Она присела на стул и закурила, небрежно бросив, спичку на пол.

Ольгу удивило, что своего мужа она зовет по фамилии, неприятным показался голос ее – тяжелый, басовитый.

Еще более удивило, что она нужна ей. Ольга стала рассказывать о своей работе. Анфиса Ивановна слушала, курила, роняя пепел на пол, и то и дело прерывала ее речь, обращаясь к Добрушину:

– Как это вам нравится?! По-моему, этот Рыжков ни более, ни менее – мерзавец... Чорт!.. Павел, слышь?

– Знаю я это дело.

Ольга с любопытством смотрела, как курила Анфиса Ивановна: она жадно затягивалась дымом и выдувала его, перекосив толстые губы большого рта. Тогда дым выходил изо рта густым клубом, а остаток двумя синеватыми струйками вылетал из широких ноздрей мясистого носа. Анфиса Ивановна, заметив взгляд Ольги, спросила:

– Вас удивляет, что я курю?

– Да.

– Добросовестно! – отозвался Добрушин с легкой насмешливой улыбкой.

– Меня Павел тоже все время спрашивает, зачем курю. Он не курит, а я привыкла. Вам не нравится, как женщины курят?

– Нет.

– Доживете до моих лет, тоже курить будете.

– Нет... Не стану.

– Ну, вы не обращайте на меня внимания... Так, значит...– Анфиса Ивановна достала из портфеля блокнот и стала что-то записывать, держа во рту папироску. Дым мешал ей писать, и она сунула окурок в чайное блюдце. Девочка, раскусывая печенье, спросила:

– Ты, тетя Фиса, чай будешь пить с папилоской?

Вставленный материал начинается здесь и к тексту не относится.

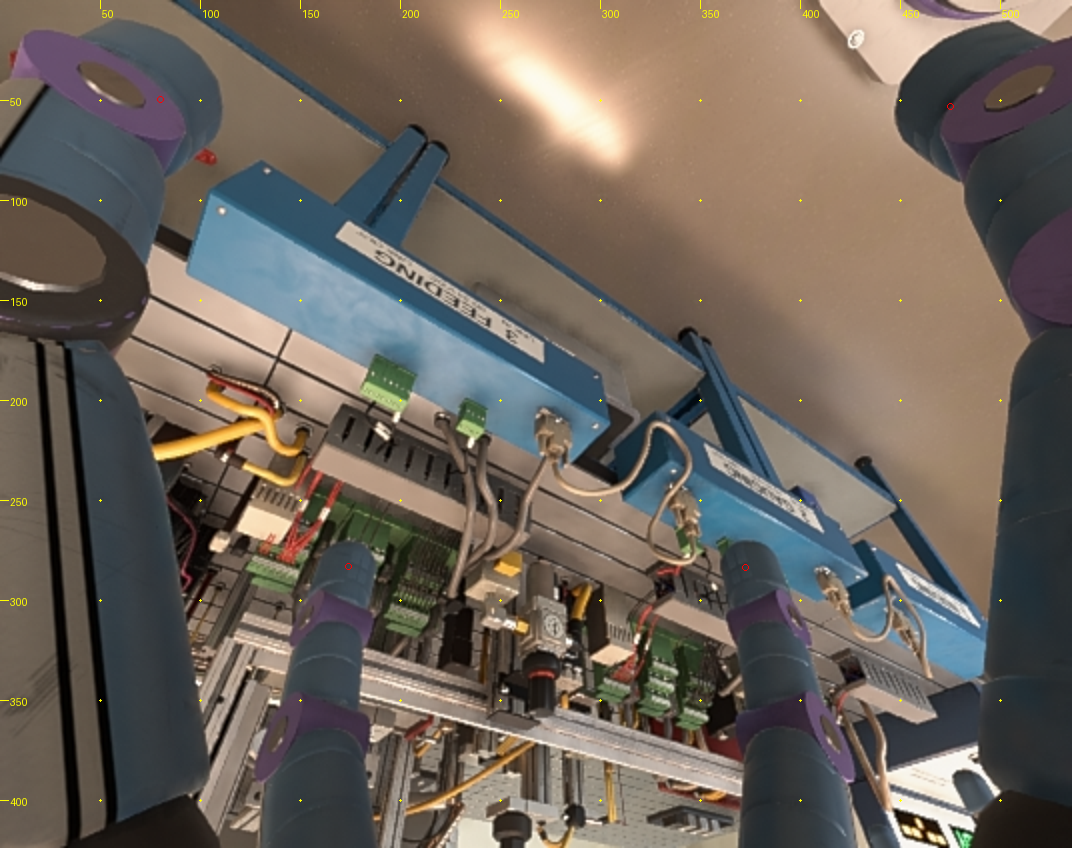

– С папироской,– машинально отозвалась Анфиса Ивановна, продолжая писать.

– А я не люблю с папилоской.

– А с чем ты любишь? – спросил Добрушин, весело переглянувшись с Ольгой.

– С конфеткой.

– Подожди, я тебе сейчас принесу.

Добрушин вышел из столовой.

Ольга обвела взглядом комнату. Два больших окна выходили в сад. В комнате было просторно, но неуютно. Посредине стоял большой обеденный стол и несколько стульев, в простенках – небольшие столики. На одном из них лежала стопа газет, на другом – какие-то свертки смятой бумаги. В углу стояла простая койка, небрежно покрытая плюшевым одеялом, две подушки были смяты. Возле койки лежали два чемодана, из верхнего свесился рукав черной кофты. Можно было подумать, что хозяева или собрались съезжать с квартиры, или только что въехали и не успели еще разместить порядком вещи. На столе среди посуды валялись недоеденные куски хлеба, колбасы, корки от сыра. И хозяев, должно быть, не трогал этот беспорядок.

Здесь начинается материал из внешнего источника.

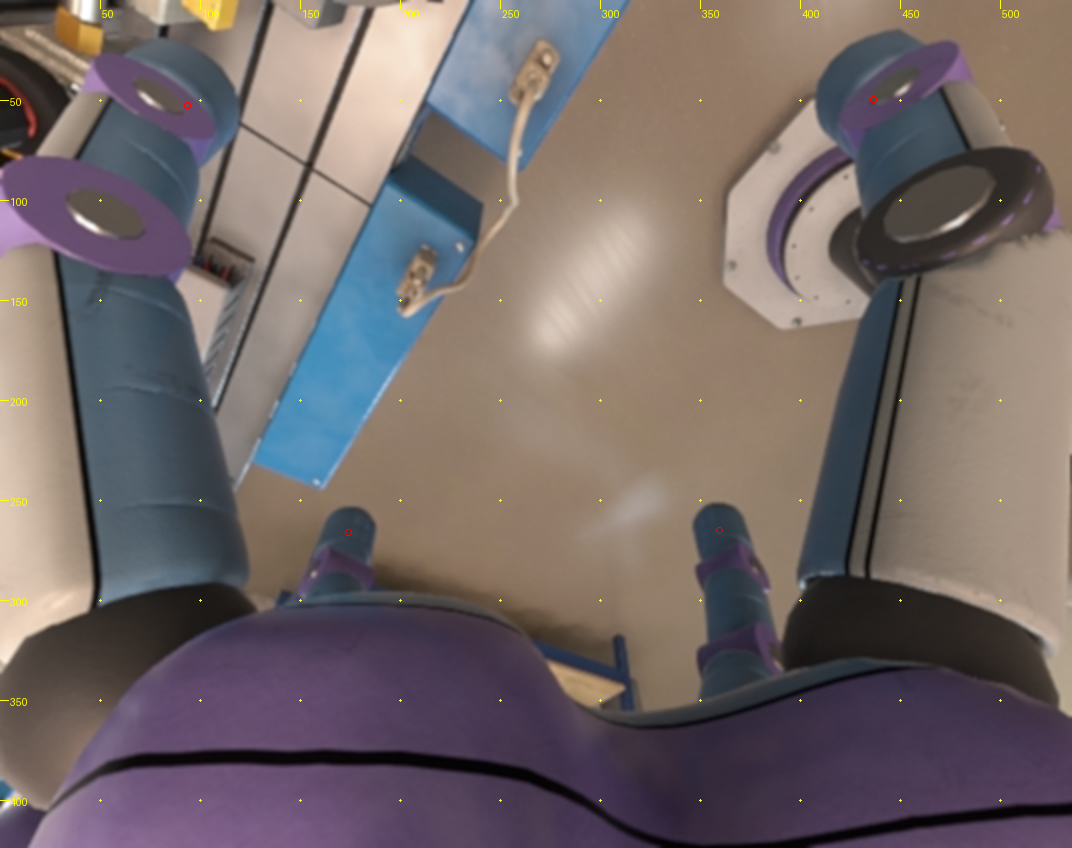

Анфиса Ивановна закрыла свой блокнот и, перекинув полотенце через плечо, стала мыть посуду.

– Давайте я помогу вам,– сказала Ольга, видя, что в руках хозяйки плохо спорится работа.

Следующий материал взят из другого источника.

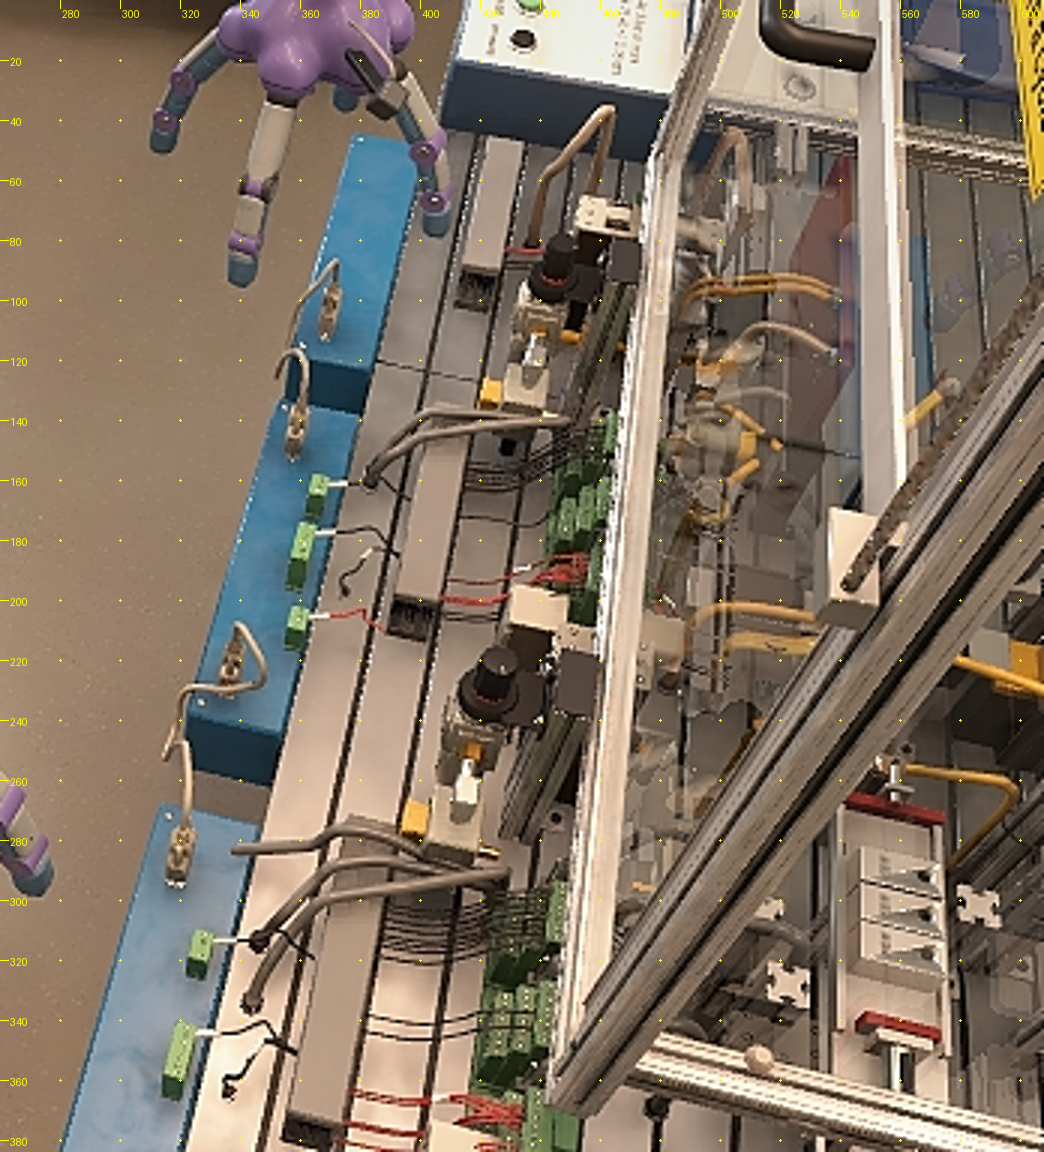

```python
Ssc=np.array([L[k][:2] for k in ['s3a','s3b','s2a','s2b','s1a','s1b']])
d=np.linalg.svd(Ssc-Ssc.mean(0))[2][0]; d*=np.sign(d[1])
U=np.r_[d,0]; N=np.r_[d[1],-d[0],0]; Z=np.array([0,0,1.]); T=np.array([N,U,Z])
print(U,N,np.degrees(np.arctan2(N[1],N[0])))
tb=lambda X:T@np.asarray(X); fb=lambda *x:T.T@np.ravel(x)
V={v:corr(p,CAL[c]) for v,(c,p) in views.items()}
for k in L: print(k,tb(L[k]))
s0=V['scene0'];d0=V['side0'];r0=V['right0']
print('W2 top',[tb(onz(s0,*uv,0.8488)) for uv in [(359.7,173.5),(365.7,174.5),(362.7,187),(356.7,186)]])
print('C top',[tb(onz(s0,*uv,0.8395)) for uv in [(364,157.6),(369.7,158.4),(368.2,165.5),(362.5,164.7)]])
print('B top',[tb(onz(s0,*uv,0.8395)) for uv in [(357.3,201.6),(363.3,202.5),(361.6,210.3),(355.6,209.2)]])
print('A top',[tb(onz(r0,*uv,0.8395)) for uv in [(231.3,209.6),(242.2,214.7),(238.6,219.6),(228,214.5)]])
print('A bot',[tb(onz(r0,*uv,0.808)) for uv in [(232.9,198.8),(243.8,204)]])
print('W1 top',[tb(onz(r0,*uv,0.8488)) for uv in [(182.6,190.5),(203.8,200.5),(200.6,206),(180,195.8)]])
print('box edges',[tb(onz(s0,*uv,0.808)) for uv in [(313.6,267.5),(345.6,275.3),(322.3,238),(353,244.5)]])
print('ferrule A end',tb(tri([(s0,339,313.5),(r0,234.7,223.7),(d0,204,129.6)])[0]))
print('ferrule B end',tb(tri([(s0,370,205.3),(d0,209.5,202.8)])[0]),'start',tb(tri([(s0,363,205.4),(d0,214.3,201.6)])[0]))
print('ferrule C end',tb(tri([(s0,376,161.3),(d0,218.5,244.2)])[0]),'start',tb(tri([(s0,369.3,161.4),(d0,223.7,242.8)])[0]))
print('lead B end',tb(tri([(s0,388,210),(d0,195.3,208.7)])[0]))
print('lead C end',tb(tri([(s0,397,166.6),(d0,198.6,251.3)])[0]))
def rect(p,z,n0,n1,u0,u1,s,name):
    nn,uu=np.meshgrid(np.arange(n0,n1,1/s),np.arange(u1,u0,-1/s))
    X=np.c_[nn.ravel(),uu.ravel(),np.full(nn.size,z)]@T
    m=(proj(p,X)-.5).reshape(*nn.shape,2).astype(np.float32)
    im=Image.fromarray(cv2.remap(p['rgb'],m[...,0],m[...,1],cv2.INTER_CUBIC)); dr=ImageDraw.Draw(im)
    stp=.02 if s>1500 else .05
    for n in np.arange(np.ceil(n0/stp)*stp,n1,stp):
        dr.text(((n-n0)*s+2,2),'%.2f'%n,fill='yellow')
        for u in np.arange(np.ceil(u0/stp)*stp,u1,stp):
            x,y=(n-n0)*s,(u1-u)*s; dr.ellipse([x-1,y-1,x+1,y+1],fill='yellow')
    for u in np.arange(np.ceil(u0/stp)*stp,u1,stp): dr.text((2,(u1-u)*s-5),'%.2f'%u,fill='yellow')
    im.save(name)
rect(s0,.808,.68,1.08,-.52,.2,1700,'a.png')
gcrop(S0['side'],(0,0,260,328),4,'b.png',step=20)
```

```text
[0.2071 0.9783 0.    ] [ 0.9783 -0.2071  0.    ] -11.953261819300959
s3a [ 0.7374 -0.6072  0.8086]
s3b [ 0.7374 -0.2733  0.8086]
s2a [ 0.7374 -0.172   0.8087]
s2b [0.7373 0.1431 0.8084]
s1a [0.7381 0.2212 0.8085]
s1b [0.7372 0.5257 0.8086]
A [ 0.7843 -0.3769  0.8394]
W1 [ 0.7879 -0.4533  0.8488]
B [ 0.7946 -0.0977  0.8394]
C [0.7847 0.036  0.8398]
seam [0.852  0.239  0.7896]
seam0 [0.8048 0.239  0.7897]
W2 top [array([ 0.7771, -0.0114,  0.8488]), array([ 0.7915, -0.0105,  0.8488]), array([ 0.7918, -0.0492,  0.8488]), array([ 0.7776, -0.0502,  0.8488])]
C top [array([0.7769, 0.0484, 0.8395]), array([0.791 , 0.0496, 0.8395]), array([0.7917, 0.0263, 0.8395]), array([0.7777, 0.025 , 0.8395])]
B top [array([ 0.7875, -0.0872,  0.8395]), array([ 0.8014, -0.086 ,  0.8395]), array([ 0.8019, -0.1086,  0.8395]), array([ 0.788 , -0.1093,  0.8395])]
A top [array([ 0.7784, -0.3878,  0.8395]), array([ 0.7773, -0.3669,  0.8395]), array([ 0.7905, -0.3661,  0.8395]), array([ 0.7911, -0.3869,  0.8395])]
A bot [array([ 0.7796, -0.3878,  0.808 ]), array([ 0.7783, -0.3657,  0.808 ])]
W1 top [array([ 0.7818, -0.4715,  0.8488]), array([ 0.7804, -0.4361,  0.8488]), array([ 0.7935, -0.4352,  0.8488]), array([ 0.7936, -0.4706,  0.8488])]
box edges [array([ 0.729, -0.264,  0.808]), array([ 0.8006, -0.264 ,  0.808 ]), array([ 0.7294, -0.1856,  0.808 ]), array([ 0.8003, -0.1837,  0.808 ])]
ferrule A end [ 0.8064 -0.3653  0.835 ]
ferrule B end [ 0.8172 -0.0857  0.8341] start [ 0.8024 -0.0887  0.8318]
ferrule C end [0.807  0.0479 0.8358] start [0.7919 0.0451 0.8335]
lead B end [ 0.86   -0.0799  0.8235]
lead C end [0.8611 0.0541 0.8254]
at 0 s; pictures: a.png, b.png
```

– Еще новое дело, чтобы гостья со стола убирала.

– Чего особенного?.. Давайте я... мне хочется,– и Ольга засучила рукава.

– А ну, валяйте, если уж так охота. Не возражаю.

Анфиса Ивановна вытерла руки и закурила. А Павел Лукоянович, взяв на руки девочку, пошел с ней в кабинет. Оттуда скоро донеслась веселая возня и послышался голос девочки:

 
Нитоска – иголоска,
Класное стеколыско...
 

Ольга, проворно перемывая посуду, незаметно присматривалась к Анфисе Ивановне. Чувствовалось в этой женщине что-то небрежное, размашистое.

– У вас были дети? – неожиданно вырвалось у Ольги.

– Ну, если бы у меня были ребята, несчастные были бы,– с добродушным смехом сказала Анфиса Ивановна.– Сколько с ними канители, а мне некогда, да и не люблю я. Не желала я ребят, не надо. Иной раз даже Павел бывает обузой, лишним. Я и вижу, что он недоволен, что я не уделяю внимания ему, некогда. Я ему говорила, когда мы женились.

– И все-таки поженились...

– Гражданская война сосватала,– сказала Анфиса Ивановна задумчиво.– Так в ту пору вышло как-то неожиданно. Вот сейчас, как по двум дорогам иду. То мне кажется, что я только работать должна, а остальное в сторону, то опять думаю, что, если только работа, жить, наверно, скучно будет. Не знаю. Когда работаю – забываю, ничего мне не нужно и никого не хочу. Свободной быть хочется и ни с кем не связанной, а приду домой – Павел... Его жалко. Ему чуточку внимания уделить надо. Я вот смотрю на вас и любуюсь вами и завидую. Как-то все к вам идет. А ведь вы тоже работаете. Ну, у вас работа не такая, как у меня. У меня, чорт ее знает, придешь домой, и в голове, как в пустом горшке.

В комнату со звонким смехом вбежала Маргарита. Она сунулась было в колени Анфисе Ивановне, но та безучастно отнеслась к ней. Тогда девочка перебежала к Ольге и доверчиво уткнула голову ей в колени.

– А ну-ка, где она?! – сказал Добрушин, показываясь в дверях столовой. Он схватил девочку и усадил к себе на плечо.

– Ох ты, Маргарита, рита, ри-та, та.

Он поднял ее выше своей головы и восторженно проговорил:

– Эх! Если бы у меня была такая дочь, я бы... я бы всю жизнь носил ее вместе с матерью на своей груди.

– Ну, возьми да и наживи,– с чуть заметным недовольством сказала Анфиса Ивановна.– Кто тебе мешает?

– Ну, как?., как?..

– Это уж ты сам знаешь как... Ну-с, дорогие товарищи, мне нужно ехать.

Она взяла портфель, надела кожаную куртку, черный берет.

– Вы, товарищ Ермолаева, навещайте нас. Вы мне нравитесь.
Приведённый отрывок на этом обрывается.